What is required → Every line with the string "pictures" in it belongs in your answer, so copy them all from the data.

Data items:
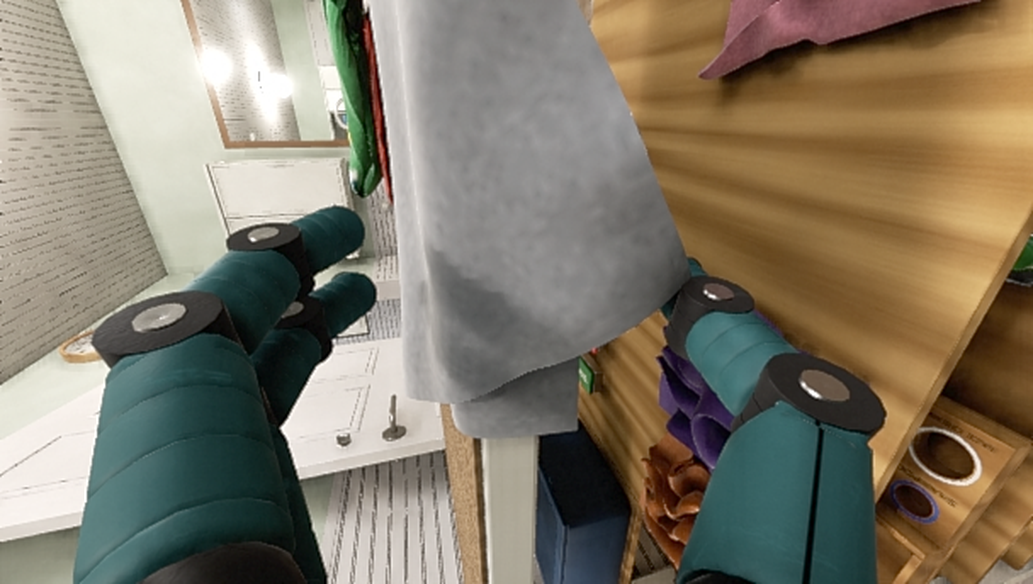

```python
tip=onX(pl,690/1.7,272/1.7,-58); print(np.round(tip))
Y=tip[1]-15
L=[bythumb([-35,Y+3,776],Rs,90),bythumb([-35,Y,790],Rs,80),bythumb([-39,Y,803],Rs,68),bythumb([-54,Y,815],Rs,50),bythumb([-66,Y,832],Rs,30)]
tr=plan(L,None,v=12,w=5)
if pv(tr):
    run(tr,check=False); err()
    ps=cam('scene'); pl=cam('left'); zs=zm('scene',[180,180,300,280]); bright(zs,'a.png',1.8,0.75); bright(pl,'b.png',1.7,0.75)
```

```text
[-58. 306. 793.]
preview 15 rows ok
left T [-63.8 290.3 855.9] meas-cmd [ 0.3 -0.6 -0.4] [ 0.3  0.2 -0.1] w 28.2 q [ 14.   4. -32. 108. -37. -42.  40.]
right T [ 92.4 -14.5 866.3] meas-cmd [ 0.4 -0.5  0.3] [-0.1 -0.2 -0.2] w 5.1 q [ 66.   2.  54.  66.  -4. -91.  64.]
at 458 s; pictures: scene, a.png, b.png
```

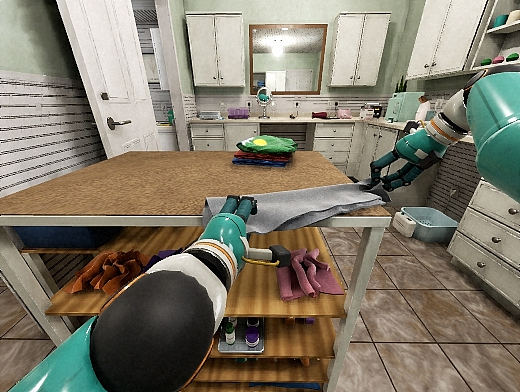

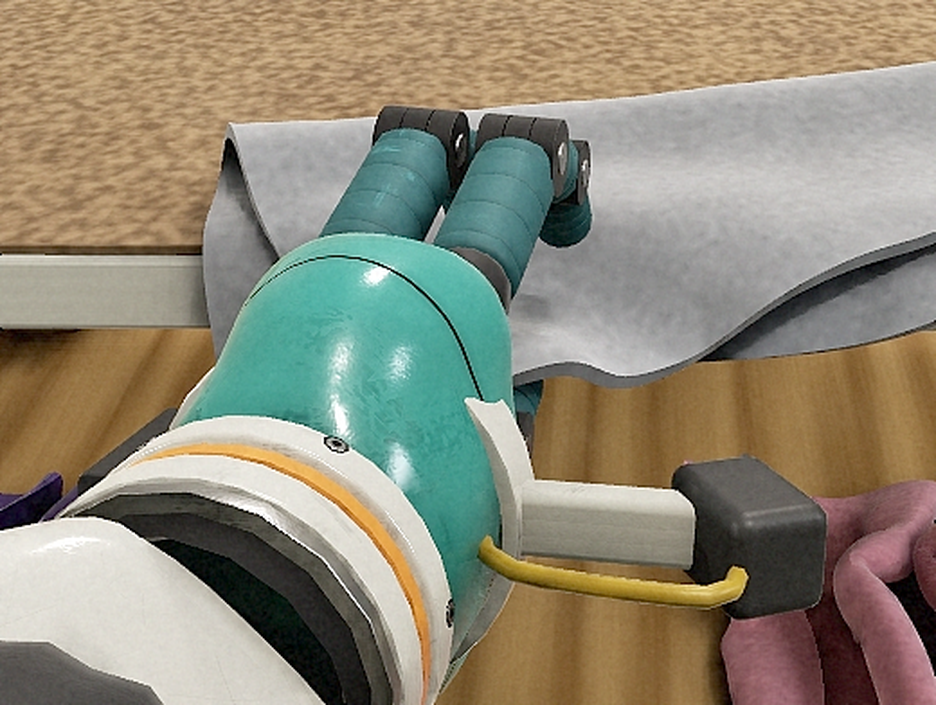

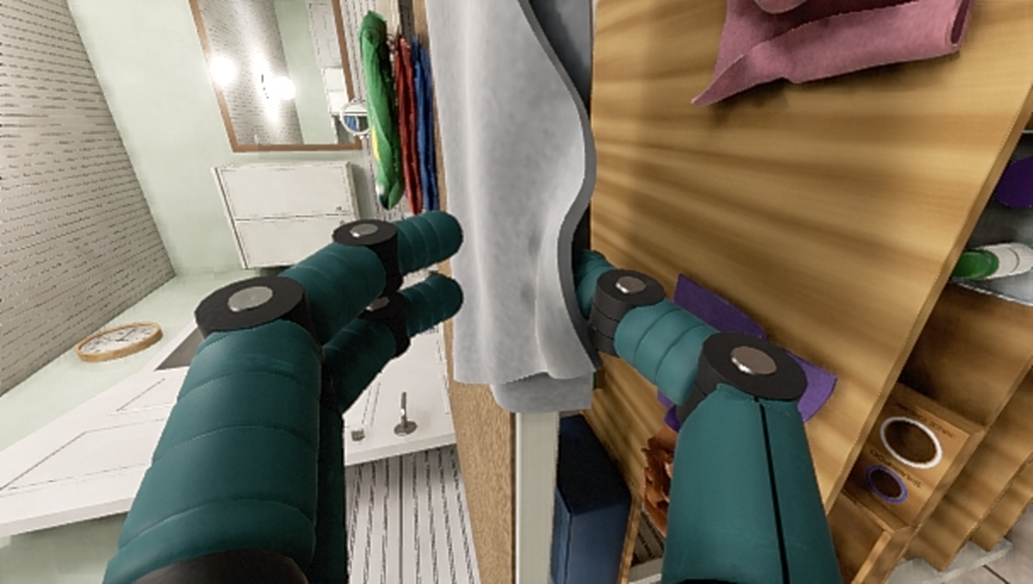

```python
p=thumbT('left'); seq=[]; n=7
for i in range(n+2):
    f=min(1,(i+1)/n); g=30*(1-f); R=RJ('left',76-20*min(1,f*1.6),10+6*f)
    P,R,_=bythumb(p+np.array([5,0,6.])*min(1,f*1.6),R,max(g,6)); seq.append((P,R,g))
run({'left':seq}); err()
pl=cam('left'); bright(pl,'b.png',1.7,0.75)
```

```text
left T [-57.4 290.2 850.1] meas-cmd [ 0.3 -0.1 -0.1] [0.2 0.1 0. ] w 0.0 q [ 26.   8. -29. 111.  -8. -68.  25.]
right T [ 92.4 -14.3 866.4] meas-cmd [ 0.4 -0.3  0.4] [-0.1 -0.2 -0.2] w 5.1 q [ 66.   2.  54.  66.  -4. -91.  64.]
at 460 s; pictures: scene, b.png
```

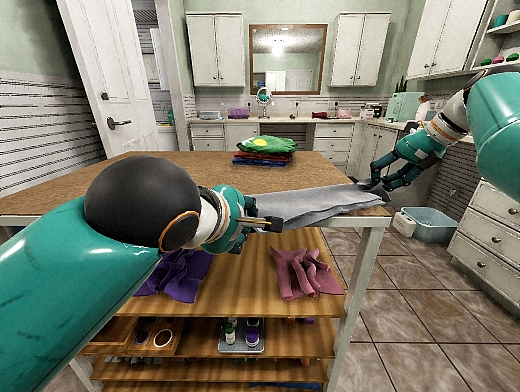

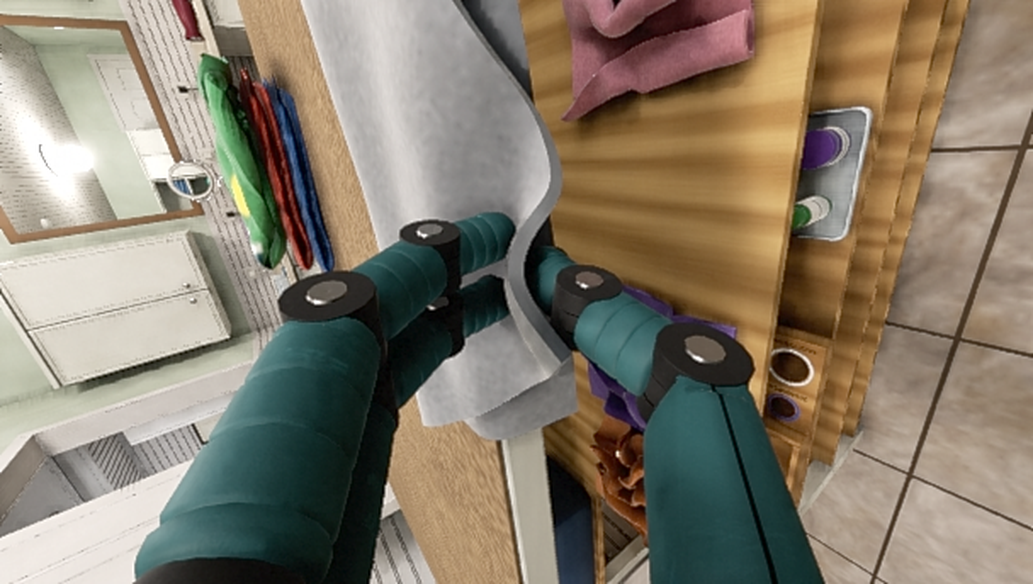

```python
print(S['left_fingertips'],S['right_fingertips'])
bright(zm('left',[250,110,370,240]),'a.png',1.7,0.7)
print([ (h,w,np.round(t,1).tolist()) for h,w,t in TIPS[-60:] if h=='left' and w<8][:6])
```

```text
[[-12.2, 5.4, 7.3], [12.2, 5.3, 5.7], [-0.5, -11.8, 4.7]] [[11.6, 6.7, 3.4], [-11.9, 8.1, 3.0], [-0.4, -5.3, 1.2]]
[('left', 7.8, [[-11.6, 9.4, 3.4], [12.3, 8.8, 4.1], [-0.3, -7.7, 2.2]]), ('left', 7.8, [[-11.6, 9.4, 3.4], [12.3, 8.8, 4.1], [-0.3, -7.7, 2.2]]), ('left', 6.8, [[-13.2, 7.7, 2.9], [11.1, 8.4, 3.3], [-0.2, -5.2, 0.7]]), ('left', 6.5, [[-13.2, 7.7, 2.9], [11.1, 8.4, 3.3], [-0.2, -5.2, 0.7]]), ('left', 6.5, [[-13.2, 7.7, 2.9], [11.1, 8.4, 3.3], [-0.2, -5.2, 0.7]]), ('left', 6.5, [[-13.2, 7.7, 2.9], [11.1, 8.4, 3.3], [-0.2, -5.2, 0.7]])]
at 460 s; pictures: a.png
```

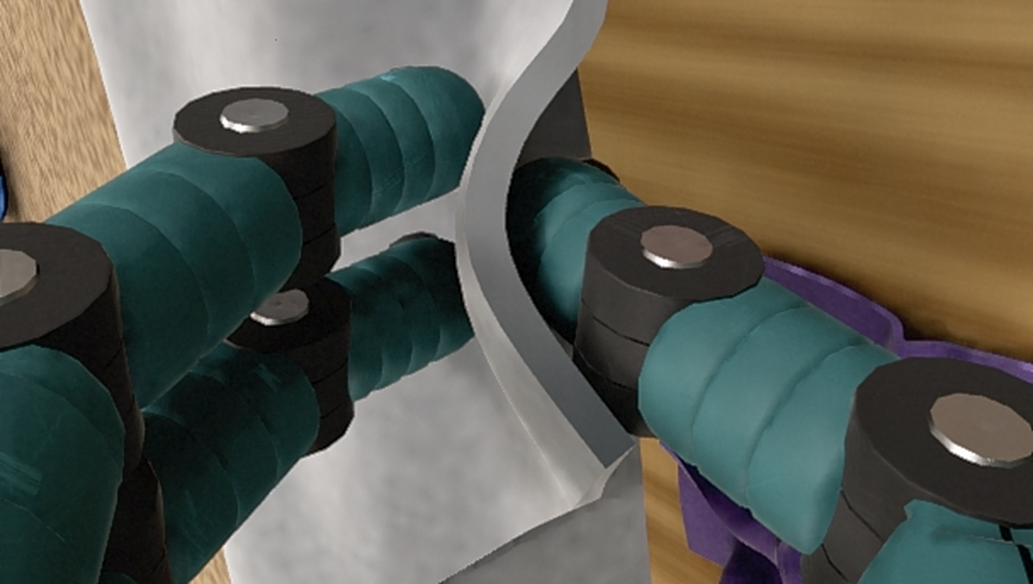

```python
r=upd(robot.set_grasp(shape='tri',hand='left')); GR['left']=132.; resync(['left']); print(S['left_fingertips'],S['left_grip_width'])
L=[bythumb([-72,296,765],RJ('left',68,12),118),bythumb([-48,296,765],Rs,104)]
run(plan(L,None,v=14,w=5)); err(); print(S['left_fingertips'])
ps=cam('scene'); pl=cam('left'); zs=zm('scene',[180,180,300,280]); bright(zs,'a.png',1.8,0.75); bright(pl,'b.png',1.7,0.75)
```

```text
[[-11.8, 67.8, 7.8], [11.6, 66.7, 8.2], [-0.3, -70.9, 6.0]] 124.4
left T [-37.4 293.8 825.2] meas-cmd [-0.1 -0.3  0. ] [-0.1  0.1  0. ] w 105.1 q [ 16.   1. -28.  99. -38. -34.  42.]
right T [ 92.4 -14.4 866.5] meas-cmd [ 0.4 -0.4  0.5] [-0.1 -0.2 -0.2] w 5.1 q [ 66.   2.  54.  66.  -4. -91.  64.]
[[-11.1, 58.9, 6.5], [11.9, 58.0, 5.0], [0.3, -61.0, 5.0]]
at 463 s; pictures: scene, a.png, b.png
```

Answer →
at 458 s; pictures: scene, a.png, b.png
at 460 s; pictures: scene, b.png
at 460 s; pictures: a.png
at 463 s; pictures: scene, a.png, b.png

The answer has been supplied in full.